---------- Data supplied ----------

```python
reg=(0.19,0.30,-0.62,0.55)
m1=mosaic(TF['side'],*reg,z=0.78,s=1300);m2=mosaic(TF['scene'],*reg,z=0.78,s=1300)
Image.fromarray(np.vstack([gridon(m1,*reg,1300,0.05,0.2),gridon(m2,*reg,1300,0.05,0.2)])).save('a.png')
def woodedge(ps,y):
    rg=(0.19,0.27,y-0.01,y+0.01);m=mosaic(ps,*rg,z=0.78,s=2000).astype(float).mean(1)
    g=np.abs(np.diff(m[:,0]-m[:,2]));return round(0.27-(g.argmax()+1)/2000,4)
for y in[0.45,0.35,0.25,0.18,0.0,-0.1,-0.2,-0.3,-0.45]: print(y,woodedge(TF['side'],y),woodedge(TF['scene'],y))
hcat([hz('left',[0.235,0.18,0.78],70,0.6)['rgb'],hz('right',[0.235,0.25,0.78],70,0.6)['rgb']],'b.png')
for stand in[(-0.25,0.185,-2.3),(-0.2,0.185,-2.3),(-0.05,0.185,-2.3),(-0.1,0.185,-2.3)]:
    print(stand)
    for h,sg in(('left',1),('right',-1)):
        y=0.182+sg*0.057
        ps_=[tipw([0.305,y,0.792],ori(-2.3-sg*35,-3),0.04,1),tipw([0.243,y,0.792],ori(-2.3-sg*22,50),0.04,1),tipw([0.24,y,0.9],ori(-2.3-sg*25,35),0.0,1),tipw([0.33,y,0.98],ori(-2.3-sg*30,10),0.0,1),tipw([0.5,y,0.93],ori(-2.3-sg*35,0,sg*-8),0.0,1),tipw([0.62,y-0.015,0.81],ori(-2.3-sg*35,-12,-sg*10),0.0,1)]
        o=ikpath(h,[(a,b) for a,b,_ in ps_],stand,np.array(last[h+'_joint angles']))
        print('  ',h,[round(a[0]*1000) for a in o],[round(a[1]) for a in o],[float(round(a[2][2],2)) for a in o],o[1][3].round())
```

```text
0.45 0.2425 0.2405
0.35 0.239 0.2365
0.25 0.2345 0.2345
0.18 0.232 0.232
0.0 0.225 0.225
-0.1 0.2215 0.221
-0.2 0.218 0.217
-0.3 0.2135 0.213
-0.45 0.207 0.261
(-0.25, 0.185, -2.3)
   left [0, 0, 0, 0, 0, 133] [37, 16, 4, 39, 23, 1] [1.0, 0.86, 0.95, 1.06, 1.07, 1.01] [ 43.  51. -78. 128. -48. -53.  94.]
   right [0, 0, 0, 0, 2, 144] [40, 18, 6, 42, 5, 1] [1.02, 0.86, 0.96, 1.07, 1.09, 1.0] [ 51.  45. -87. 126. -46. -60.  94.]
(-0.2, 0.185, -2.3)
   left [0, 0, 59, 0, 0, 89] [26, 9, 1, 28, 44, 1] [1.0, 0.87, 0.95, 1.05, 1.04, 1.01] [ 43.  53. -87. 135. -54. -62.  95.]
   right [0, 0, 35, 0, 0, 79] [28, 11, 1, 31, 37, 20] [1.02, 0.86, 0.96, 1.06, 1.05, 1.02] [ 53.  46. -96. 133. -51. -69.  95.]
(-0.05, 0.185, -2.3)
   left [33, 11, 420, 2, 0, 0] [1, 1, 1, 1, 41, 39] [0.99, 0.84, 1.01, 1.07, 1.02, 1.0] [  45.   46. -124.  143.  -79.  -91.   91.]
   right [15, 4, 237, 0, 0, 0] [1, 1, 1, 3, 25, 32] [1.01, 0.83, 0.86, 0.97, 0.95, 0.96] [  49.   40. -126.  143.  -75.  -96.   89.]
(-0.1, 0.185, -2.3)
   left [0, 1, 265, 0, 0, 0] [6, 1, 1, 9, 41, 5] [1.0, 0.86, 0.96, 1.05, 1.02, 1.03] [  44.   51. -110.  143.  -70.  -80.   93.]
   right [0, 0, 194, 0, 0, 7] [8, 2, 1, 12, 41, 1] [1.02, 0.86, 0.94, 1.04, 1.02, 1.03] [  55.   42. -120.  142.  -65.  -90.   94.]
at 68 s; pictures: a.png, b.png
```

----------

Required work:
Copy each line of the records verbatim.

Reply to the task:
```python
reg=(0.19,0.30,-0.62,0.55)
m1=mosaic(TF['side'],*reg,z=0.78,s=1300);m2=mosaic(TF['scene'],*reg,z=0.78,s=1300)
Image.fromarray(np.vstack([gridon(m1,*reg,1300,0.05,0.2),gridon(m2,*reg,1300,0.05,0.2)])).save('a.png')
def woodedge(ps,y):
    rg=(0.19,0.27,y-0.01,y+0.01);m=mosaic(ps,*rg,z=0.78,s=2000).astype(float).mean(1)
    g=np.abs(np.diff(m[:,0]-m[:,2]));return round(0.27-(g.argmax()+1)/2000,4)
for y in[0.45,0.35,0.25,0.18,0.0,-0.1,-0.2,-0.3,-0.45]: print(y,woodedge(TF['side'],y),woodedge(TF['scene'],y))
hcat([hz('left',[0.235,0.18,0.78],70,0.6)['rgb'],hz('right',[0.235,0.25,0.78],70,0.6)['rgb']],'b.png')
for stand in[(-0.25,0.185,-2.3),(-0.2,0.185,-2.3),(-0.05,0.185,-2.3),(-0.1,0.185,-2.3)]:
    print(stand)
    for h,sg in(('left',1),('right',-1)):
        y=0.182+sg*0.057
        ps_=[tipw([0.305,y,0.792],ori(-2.3-sg*35,-3),0.04,1),tipw([0.243,y,0.792],ori(-2.3-sg*22,50),0.04,1),tipw([0.24,y,0.9],ori(-2.3-sg*25,35),0.0,1),tipw([0.33,y,0.98],ori(-2.3-sg*30,10),0.0,1),tipw([0.5,y,0.93],ori(-2.3-sg*35,0,sg*-8),0.0,1),tipw([0.62,y-0.015,0.81],ori(-2.3-sg*35,-12,-sg*10),0.0,1)]
        o=ikpath(h,[(a,b) for a,b,_ in ps_],stand,np.array(last[h+'_joint angles']))
        print('  ',h,[round(a[0]*1000) for a in o],[round(a[1]) for a in o],[float(round(a[2][2],2)) for a in o],o[1][3].round())
```

```text
0.45 0.2425 0.2405
0.35 0.239 0.2365
0.25 0.2345 0.2345
0.18 0.232 0.232
0.0 0.225 0.225
-0.1 0.2215 0.221
-0.2 0.218 0.217
-0.3 0.2135 0.213
-0.45 0.207 0.261
(-0.25, 0.185, -2.3)
   left [0, 0, 0, 0, 0, 133] [37, 16, 4, 39, 23, 1] [1.0, 0.86, 0.95, 1.06, 1.07, 1.01] [ 43.  51. -78. 128. -48. -53.  94.]
   right [0, 0, 0, 0, 2, 144] [40, 18, 6, 42, 5, 1] [1.02, 0.86, 0.96, 1.07, 1.09, 1.0] [ 51.  45. -87. 126. -46. -60.  94.]
(-0.2, 0.185, -2.3)
   left [0, 0, 59, 0, 0, 89] [26, 9, 1, 28, 44, 1] [1.0, 0.87, 0.95, 1.05, 1.04, 1.01] [ 43.  53. -87. 135. -54. -62.  95.]
   right [0, 0, 35, 0, 0, 79] [28, 11, 1, 31, 37, 20] [1.02, 0.86, 0.96, 1.06, 1.05, 1.02] [ 53.  46. -96. 133. -51. -69.  95.]
(-0.05, 0.185, -2.3)
   left [33, 11, 420, 2, 0, 0] [1, 1, 1, 1, 41, 39] [0.99, 0.84, 1.01, 1.07, 1.02, 1.0] [  45.   46. -124.  143.  -79.  -91.   91.]
   right [15, 4, 237, 0, 0, 0] [1, 1, 1, 3, 25, 32] [1.01, 0.83, 0.86, 0.97, 0.95, 0.96] [  49.   40. -126.  143.  -75.  -96.   89.]
(-0.1, 0.185, -2.3)
   left [0, 1, 265, 0, 0, 0] [6, 1, 1, 9, 41, 5] [1.0, 0.86, 0.96, 1.05, 1.02, 1.03] [  44.   51. -110.  143.  -70.  -80.   93.]
   right [0, 0, 194, 0, 0, 7] [8, 2, 1, 12, 41, 1] [1.02, 0.86, 0.94, 1.04, 1.02, 1.03] [  55.   42. -120.  142.  -65.  -90.   94.]
at 68 s; pictures: a.png, b.png
```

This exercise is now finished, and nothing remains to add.